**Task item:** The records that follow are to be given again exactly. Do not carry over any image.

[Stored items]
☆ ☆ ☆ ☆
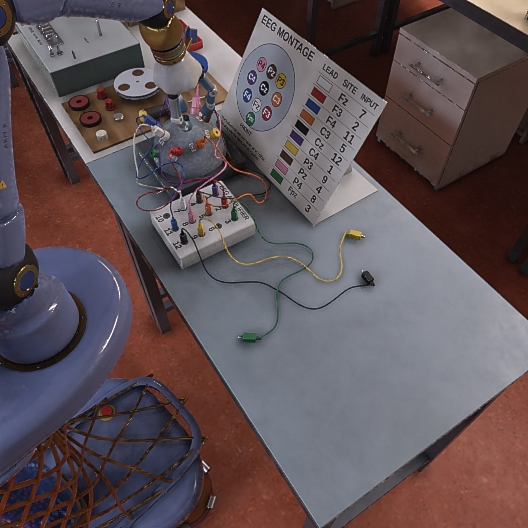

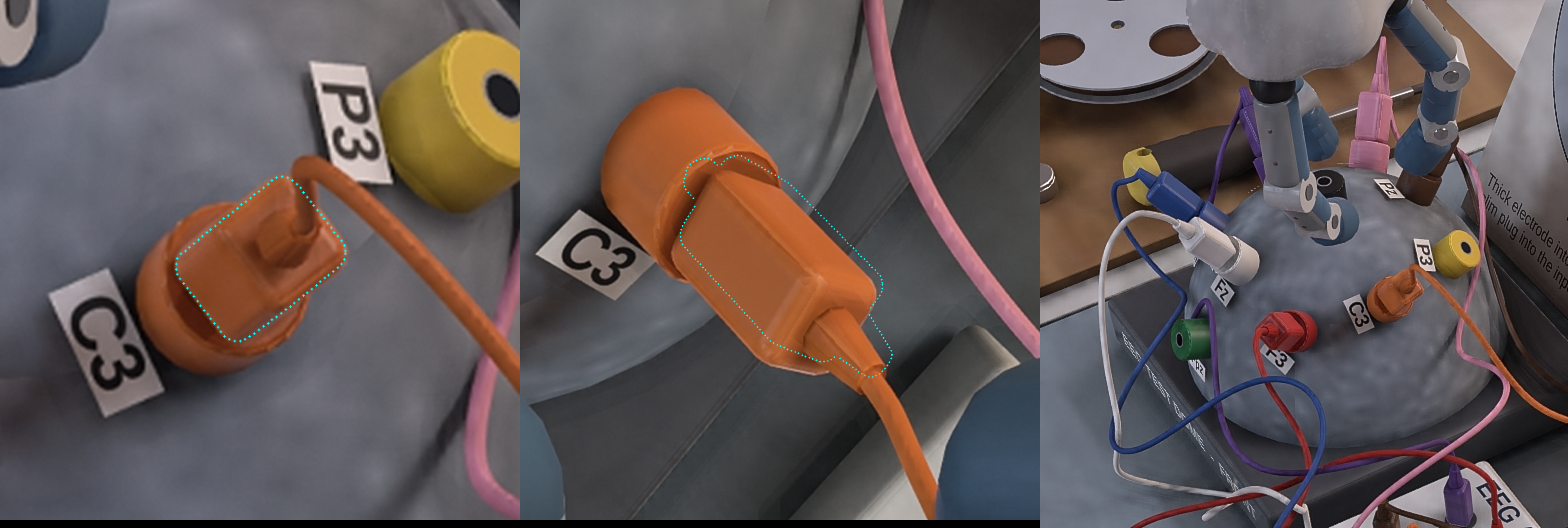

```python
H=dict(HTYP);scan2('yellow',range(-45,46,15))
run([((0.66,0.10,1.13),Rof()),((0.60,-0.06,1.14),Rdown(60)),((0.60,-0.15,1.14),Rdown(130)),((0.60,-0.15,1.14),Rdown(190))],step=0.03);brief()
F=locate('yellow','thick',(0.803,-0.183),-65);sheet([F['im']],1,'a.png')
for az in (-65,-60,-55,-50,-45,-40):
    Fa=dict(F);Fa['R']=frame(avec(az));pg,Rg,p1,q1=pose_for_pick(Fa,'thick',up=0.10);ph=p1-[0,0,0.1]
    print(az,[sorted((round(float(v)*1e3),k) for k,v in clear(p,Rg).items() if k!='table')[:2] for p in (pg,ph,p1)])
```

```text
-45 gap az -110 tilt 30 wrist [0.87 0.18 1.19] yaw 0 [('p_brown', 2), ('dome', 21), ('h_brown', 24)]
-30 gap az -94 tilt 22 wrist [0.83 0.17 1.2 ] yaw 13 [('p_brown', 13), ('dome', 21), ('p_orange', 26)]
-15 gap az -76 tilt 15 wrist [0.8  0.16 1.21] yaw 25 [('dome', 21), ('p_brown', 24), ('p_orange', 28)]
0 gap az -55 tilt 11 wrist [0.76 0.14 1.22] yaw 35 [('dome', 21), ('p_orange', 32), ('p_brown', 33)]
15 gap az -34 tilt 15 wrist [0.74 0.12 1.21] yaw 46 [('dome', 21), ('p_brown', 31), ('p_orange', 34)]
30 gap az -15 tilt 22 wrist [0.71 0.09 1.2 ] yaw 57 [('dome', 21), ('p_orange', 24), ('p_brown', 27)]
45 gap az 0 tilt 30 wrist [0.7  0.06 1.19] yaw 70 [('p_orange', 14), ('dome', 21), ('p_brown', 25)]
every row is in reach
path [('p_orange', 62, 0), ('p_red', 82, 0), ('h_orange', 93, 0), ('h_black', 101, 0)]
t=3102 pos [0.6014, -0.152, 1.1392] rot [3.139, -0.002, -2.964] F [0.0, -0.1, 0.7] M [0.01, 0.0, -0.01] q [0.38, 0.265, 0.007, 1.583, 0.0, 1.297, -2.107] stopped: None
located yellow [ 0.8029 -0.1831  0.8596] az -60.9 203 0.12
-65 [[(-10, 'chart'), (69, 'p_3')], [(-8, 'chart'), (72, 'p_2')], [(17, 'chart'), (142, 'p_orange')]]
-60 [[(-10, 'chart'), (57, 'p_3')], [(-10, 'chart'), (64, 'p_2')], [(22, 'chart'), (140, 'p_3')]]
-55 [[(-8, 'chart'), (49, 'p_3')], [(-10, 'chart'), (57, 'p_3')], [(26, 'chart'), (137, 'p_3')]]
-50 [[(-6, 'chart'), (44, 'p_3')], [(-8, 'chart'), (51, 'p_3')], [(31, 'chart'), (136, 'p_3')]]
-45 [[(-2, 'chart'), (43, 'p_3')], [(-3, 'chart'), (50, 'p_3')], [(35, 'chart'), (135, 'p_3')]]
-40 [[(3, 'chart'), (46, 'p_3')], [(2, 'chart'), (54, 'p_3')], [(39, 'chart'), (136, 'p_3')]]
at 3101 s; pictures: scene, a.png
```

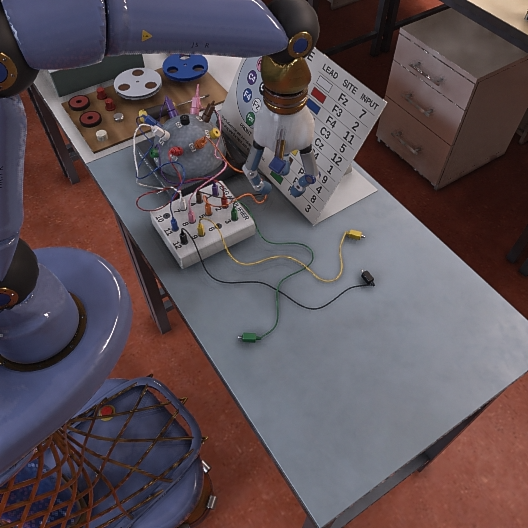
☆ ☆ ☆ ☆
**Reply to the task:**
```python
H=dict(HTYP);scan2('yellow',range(-45,46,15))
run([((0.66,0.10,1.13),Rof()),((0.60,-0.06,1.14),Rdown(60)),((0.60,-0.15,1.14),Rdown(130)),((0.60,-0.15,1.14),Rdown(190))],step=0.03);brief()
F=locate('yellow','thick',(0.803,-0.183),-65);sheet([F['im']],1,'a.png')
for az in (-65,-60,-55,-50,-45,-40):
    Fa=dict(F);Fa['R']=frame(avec(az));pg,Rg,p1,q1=pose_for_pick(Fa,'thick',up=0.10);ph=p1-[0,0,0.1]
    print(az,[sorted((round(float(v)*1e3),k) for k,v in clear(p,Rg).items() if k!='table')[:2] for p in (pg,ph,p1)])
```

```text
-45 gap az -110 tilt 30 wrist [0.87 0.18 1.19] yaw 0 [('p_brown', 2), ('dome', 21), ('h_brown', 24)]
-30 gap az -94 tilt 22 wrist [0.83 0.17 1.2 ] yaw 13 [('p_brown', 13), ('dome', 21), ('p_orange', 26)]
-15 gap az -76 tilt 15 wrist [0.8  0.16 1.21] yaw 25 [('dome', 21), ('p_brown', 24), ('p_orange', 28)]
0 gap az -55 tilt 11 wrist [0.76 0.14 1.22] yaw 35 [('dome', 21), ('p_orange', 32), ('p_brown', 33)]
15 gap az -34 tilt 15 wrist [0.74 0.12 1.21] yaw 46 [('dome', 21), ('p_brown', 31), ('p_orange', 34)]
30 gap az -15 tilt 22 wrist [0.71 0.09 1.2 ] yaw 57 [('dome', 21), ('p_orange', 24), ('p_brown', 27)]
45 gap az 0 tilt 30 wrist [0.7  0.06 1.19] yaw 70 [('p_orange', 14), ('dome', 21), ('p_brown', 25)]
every row is in reach
path [('p_orange', 62, 0), ('p_red', 82, 0), ('h_orange', 93, 0), ('h_black', 101, 0)]
t=3102 pos [0.6014, -0.152, 1.1392] rot [3.139, -0.002, -2.964] F [0.0, -0.1, 0.7] M [0.01, 0.0, -0.01] q [0.38, 0.265, 0.007, 1.583, 0.0, 1.297, -2.107] stopped: None
located yellow [ 0.8029 -0.1831  0.8596] az -60.9 203 0.12
-65 [[(-10, 'chart'), (69, 'p_3')], [(-8, 'chart'), (72, 'p_2')], [(17, 'chart'), (142, 'p_orange')]]
-60 [[(-10, 'chart'), (57, 'p_3')], [(-10, 'chart'), (64, 'p_2')], [(22, 'chart'), (140, 'p_3')]]
-55 [[(-8, 'chart'), (49, 'p_3')], [(-10, 'chart'), (57, 'p_3')], [(26, 'chart'), (137, 'p_3')]]
-50 [[(-6, 'chart'), (44, 'p_3')], [(-8, 'chart'), (51, 'p_3')], [(31, 'chart'), (136, 'p_3')]]
-45 [[(-2, 'chart'), (43, 'p_3')], [(-3, 'chart'), (50, 'p_3')], [(35, 'chart'), (135, 'p_3')]]
-40 [[(3, 'chart'), (46, 'p_3')], [(2, 'chart'), (54, 'p_3')], [(39, 'chart'), (136, 'p_3')]]
at 3101 s; pictures: scene, a.png
```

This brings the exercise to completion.